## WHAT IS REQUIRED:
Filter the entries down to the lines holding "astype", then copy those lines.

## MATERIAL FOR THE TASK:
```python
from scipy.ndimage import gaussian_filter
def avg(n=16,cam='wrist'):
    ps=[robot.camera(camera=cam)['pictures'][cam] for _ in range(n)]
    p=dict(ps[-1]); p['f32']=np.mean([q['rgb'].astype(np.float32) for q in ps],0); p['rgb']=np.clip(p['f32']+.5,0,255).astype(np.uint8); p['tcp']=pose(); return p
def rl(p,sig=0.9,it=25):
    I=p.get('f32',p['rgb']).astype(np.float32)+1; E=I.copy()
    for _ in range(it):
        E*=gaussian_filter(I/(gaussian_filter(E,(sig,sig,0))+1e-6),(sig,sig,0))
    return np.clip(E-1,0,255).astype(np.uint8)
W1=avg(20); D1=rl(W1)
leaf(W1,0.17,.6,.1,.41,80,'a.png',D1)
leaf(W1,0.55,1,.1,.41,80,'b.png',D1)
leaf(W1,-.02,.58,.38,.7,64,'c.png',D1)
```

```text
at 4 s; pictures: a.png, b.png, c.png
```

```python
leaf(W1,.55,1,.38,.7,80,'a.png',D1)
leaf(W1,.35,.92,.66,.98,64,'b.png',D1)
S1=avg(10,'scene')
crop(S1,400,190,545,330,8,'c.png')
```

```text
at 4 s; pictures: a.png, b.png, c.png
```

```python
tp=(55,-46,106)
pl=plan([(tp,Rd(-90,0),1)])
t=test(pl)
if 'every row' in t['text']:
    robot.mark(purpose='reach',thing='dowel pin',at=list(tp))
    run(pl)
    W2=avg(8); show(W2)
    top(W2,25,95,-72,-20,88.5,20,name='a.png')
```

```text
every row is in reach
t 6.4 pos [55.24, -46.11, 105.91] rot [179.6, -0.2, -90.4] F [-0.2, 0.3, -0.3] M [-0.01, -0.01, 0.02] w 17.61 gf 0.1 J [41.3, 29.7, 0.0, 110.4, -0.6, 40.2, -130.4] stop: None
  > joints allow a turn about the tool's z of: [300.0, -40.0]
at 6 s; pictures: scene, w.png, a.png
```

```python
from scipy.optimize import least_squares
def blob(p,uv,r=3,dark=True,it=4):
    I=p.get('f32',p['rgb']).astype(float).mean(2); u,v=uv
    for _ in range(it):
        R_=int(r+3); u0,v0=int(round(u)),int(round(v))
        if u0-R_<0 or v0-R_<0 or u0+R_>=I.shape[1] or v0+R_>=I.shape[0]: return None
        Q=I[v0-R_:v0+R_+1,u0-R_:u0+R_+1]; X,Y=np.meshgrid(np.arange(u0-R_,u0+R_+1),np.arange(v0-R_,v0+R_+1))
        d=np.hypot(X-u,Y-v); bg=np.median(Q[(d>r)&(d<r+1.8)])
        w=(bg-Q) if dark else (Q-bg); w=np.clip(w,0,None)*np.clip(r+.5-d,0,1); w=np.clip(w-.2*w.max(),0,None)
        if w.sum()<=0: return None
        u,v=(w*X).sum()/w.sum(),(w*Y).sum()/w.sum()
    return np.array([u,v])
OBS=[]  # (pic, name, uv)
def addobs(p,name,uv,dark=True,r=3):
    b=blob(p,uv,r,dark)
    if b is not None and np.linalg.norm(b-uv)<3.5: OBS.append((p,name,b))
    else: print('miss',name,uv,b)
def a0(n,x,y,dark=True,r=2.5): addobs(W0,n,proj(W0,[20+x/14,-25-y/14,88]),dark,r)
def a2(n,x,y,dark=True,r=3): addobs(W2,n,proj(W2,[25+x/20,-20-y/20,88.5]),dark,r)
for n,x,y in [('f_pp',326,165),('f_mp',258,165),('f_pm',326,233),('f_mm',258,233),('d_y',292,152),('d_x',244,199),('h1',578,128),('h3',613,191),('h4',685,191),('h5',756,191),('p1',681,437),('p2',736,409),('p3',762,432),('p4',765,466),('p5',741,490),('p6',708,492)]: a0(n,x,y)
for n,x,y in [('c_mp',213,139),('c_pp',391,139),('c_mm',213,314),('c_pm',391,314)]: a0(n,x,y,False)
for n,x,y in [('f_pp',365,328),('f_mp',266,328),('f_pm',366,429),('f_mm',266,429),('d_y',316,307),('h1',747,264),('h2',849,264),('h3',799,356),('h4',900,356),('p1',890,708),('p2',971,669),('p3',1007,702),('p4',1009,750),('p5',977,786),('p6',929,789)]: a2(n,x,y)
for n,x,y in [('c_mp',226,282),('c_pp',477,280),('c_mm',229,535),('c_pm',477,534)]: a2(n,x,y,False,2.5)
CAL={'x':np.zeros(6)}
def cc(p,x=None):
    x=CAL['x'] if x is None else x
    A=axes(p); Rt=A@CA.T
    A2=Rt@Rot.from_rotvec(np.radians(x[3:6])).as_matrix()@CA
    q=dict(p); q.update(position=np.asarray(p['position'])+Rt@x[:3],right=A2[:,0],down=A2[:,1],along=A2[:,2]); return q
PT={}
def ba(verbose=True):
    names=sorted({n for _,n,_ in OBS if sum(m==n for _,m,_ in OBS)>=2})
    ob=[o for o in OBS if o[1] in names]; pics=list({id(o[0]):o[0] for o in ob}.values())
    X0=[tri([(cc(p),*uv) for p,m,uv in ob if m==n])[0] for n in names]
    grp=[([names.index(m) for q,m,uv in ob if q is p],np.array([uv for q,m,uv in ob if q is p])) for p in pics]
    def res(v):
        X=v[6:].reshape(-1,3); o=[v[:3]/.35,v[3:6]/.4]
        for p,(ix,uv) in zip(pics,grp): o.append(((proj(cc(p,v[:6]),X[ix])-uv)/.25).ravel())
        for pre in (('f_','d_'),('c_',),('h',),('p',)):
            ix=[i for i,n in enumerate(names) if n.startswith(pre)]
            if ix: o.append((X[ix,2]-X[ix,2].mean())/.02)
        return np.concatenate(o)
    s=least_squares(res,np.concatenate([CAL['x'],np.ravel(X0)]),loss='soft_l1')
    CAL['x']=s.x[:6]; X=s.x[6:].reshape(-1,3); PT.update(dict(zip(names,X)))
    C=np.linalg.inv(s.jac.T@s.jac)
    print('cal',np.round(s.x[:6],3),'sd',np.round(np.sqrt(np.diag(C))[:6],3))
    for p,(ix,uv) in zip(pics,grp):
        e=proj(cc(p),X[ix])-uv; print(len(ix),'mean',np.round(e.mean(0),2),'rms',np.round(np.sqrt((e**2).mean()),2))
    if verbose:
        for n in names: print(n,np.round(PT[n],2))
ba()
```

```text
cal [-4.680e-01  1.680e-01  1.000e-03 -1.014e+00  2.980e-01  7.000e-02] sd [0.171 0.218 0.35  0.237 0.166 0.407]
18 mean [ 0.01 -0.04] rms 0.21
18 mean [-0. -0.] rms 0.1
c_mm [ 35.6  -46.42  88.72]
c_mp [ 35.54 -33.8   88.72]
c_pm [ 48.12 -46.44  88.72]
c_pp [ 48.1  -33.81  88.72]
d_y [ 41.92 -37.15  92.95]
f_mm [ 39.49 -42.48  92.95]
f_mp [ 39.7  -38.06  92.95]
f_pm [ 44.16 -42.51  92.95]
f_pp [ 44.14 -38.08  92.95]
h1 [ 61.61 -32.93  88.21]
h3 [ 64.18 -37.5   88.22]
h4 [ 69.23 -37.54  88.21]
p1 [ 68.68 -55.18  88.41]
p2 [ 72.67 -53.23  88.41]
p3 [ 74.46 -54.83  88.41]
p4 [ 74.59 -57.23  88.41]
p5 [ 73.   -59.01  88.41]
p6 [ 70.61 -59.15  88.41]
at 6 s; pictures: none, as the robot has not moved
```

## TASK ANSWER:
    p=dict(ps[-1]); p['f32']=np.mean([q['rgb'].astype(np.float32) for q in ps],0); p['rgb']=np.clip(p['f32']+.5,0,255).astype(np.uint8); p['tcp']=pose(); return p
    I=p.get('f32',p['rgb']).astype(np.float32)+1; E=I.copy()
    return np.clip(E-1,0,255).astype(np.uint8)
    I=p.get('f32',p['rgb']).astype(float).mean(2); u,v=uv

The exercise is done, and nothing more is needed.